Una de las obras más queridas de la también
profesora Batista, es el Centro Educativo Comunitario San Antonio,
donde más de 200 niños –de preescolar y hasta
el tercer grado– reciben por un precio módico la formación
necesaria para continuar su educación formal. El centro
cuenta con salones con aire acondicionado, piscina, canchas para
deportes y centro de informática, donde los niños
aprenden las nuevas tecnologías.
“Los padres de familia que tienen sus hijos
allí son muy cooperadores”, comentaba Batista, explicando
además que recibió el apoyo de dos parroquias del área,
Santa Eduviges y San Antonio.
Durante toda la conversación, la representante
Batista hizo alusión a la gran fe que le ha permitido tener éxito
en su trabajo. “Dios es el único banco que paga 100
por 1”, decía, entre risas, Batista, al contar que
cuando tomó posesión del cargo hace cuatro años,
le dijeron que no podría eliminar el alcohol en las actividades
deportivas. “La gente venía al gimnasio y escondía
las botellas hasta en los pañales de los niños”.

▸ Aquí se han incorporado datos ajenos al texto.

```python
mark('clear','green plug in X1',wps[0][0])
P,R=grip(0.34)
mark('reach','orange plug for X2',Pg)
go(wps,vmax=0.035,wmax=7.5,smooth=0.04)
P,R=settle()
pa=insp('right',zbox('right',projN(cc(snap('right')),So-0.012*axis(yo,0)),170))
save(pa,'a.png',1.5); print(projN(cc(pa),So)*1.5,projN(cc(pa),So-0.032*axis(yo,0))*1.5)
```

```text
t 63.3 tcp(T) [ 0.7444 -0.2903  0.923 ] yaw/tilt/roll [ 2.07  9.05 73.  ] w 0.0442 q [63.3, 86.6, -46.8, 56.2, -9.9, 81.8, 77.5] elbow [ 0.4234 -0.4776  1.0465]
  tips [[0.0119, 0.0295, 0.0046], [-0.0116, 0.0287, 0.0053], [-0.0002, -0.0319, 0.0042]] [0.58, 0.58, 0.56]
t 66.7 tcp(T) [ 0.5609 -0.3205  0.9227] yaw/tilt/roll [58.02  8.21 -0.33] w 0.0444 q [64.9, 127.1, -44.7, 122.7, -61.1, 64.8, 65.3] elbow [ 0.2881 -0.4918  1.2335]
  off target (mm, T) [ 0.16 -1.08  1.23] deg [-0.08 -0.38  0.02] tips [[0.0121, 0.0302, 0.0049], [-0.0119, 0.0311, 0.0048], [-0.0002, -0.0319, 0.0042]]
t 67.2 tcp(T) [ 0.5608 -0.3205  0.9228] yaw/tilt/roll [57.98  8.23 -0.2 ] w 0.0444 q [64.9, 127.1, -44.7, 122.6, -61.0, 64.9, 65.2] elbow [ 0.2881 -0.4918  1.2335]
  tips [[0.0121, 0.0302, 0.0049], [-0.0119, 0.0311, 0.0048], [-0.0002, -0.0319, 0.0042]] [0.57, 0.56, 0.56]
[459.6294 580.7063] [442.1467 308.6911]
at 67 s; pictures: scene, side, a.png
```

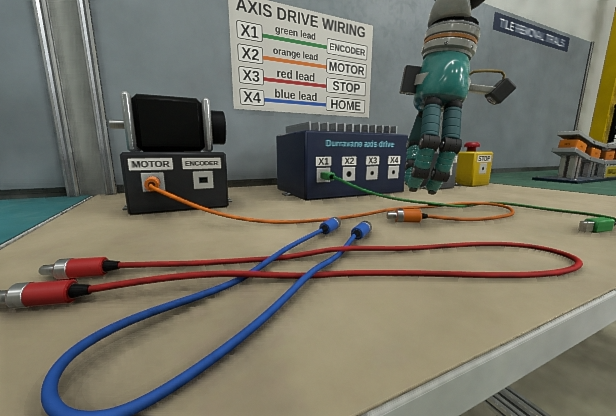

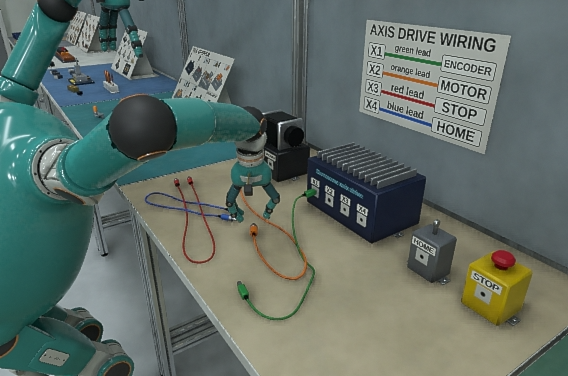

Sin embargo, ahora nadie bebe alcohol en el Yuyín
Luzcando. “Es que yo creo en milagros”, comentó.
La Junta Comunal también cuenta con una clínica
de atención médica y odontológica gratuita. “Solo
cobramos por el costo de los tratamientos, en caso de que la persona
los necesite, porque queremos que la clínica sea auto sostenible”,
explicó una orgullosa Batista mientras mostraba el equipo.
“La camilla me la donó la Clínica
Bella Vista, y lo más caro fue la silla odontológica,
pero la compramos”.
Y es que para Batista las donaciones de la empresa
privada y de la gente de Betania se han convertido en una bendición. “Yo
no podría trabajar sin ellos, pero nunca pido dinero sino
materiales y siempre se me multiplican”, explicaba mientras
mostraba los locales alquilados en el Gimnasio –por 10 y
15 balboas– a organizaciones de karate, judo o para Alcohólicos
Anónimos.
“Se trata de un precio pequeño para
ellos, pero me permite mantener el lugar”, explicó.
La lista de obras terminadas y por hacer es impresionante:
techos para canchas deportivas, veredas techadas y parque en Santa
María, puente y aleros en Los Libertadores, Placita del
Centenario en la Ricardo J. Alfaro, cercas a parques, reparación
de aceras, reparación de la fuente de Villa de Las Fuentes
y toda clase de actividades culturales y recreativas.
Hoy, cuando los promotores inmobiliarios parecen
carecer de imaginación al diseñar sus barriadas populares
sin zonas verdes, vale la pena visitar Betania, un barrio donde
los guayacanes son los reyes del Camino Real.